Gubernur Kaltim Kembalikan Mobil Rp 8,5 Miliar, Dana Wajib Disetor 14 Hari

Kalimantan Timur, Gubernur Kaltim Kembalikan Mobil Rp 8,5 Miliar, Dana Wajib Disetor 14 Hari

Gubernur Kalimantan Timur Rudy Mas'ud mengembalikan mobil dinas senilai Rp 8,5 miliar setelah mempertimbangkan respons masyarakat.

Untuk itu, penyedia mobil dinas wajib menyetor kembali dana tersebut ke kas daerah.

Pemprov Kaltim memberi batas waktu maksimal 14 hari setelah unit diterima kembali.

Ketentuan itu mengacu pada mekanisme pengelolaan keuangan daerah dan aturan kontrak pengadaan barang/jasa pemerintah. Proses administrasi pembatalan kini tengah berjalan.

Tenggat 14 hari pengembalian

Pemprov Kaltim menegaskan dana harus kembali dalam waktu paling lambat dua pekan. Tenggat dihitung sejak kendaraan resmi diterima kembali dari pemerintah daerah.

Kepala Diskominfo Kaltim Muhammad Faisal menyebut proses tersebut mengikuti mekanisme hukum yang berlaku.

Faisal memaparkan, penyedia mobil dinas bersikap kooperatif dalam tahapan pengembalian.

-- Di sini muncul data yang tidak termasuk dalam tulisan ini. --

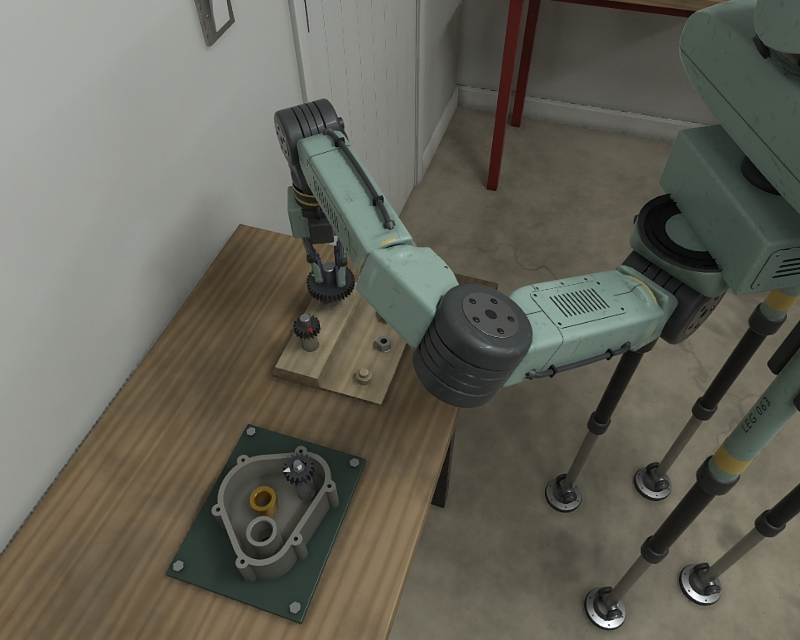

Dengan skema ini, dana Rp 8,5 miliar tidak lagi tercatat sebagai belanja kendaraan operasional gubernur.

Mobil sudah diserahkan, tapi belum sempat dipakai

Pemprov sebelumnya mengadakan satu unit Range Rover 3.0 LWB Autobiography PHEV P460e melalui APBD Perubahan 2025.

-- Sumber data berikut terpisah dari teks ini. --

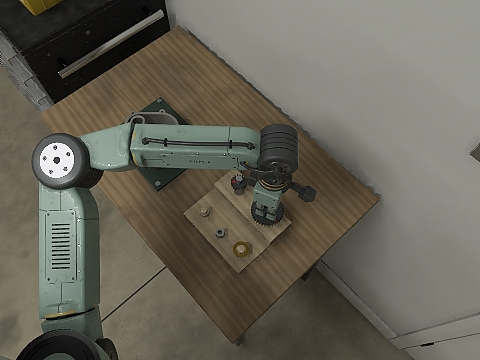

Pengadaan dilakukan lewat e-katalog Inaproc pada November 2025 dengan nilai sekitar Rp 8,5 miliar.

Unit tersebut diserahterimakan pada 20 November 2025.

Namun, pemerintah daerah belum mengoperasikannya di Kalimantan Timur. Mobil masih berada di Kantor Badan Penghubung Kaltim di Jakarta.

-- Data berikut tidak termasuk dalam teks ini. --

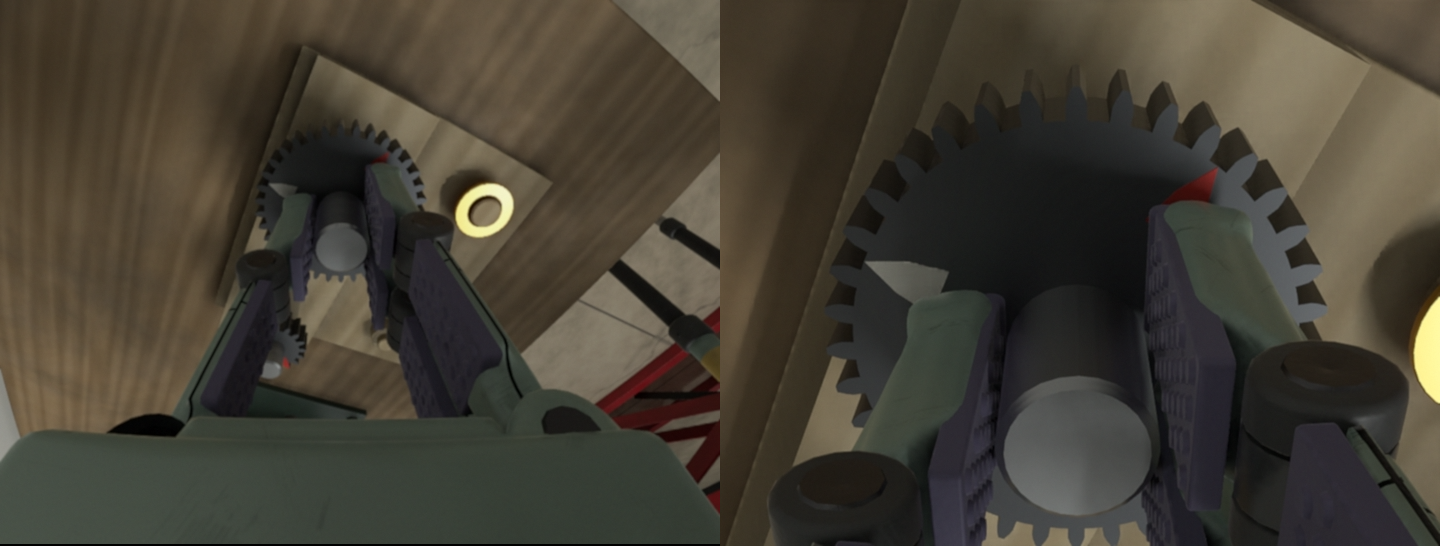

"Unitnya masih berada di Kantor Badan Penghubung Kaltim di Jakarta. Jadi, mumpung belum pernah digunakan untuk operasional, Bapak Gubernur memerintahkan KPA (Kuasa Pengguna Anggaran) dan PPK (Pejabat Pembuat Komitmen) untuk segera memproses pengembaliannya," ujar Faisal, dikutip dari Antara, Minggu (1/3/2026). 

Ambil keputusan setelah dapat respons masyarakat

Gubernur Rudy Mas’ud memutuskan membatalkan pengadaan setelah menerima berbagai masukan.

Ia mempertimbangkan pandangan lembaga pengawas serta aspirasi tokoh masyarakat dan tokoh agama.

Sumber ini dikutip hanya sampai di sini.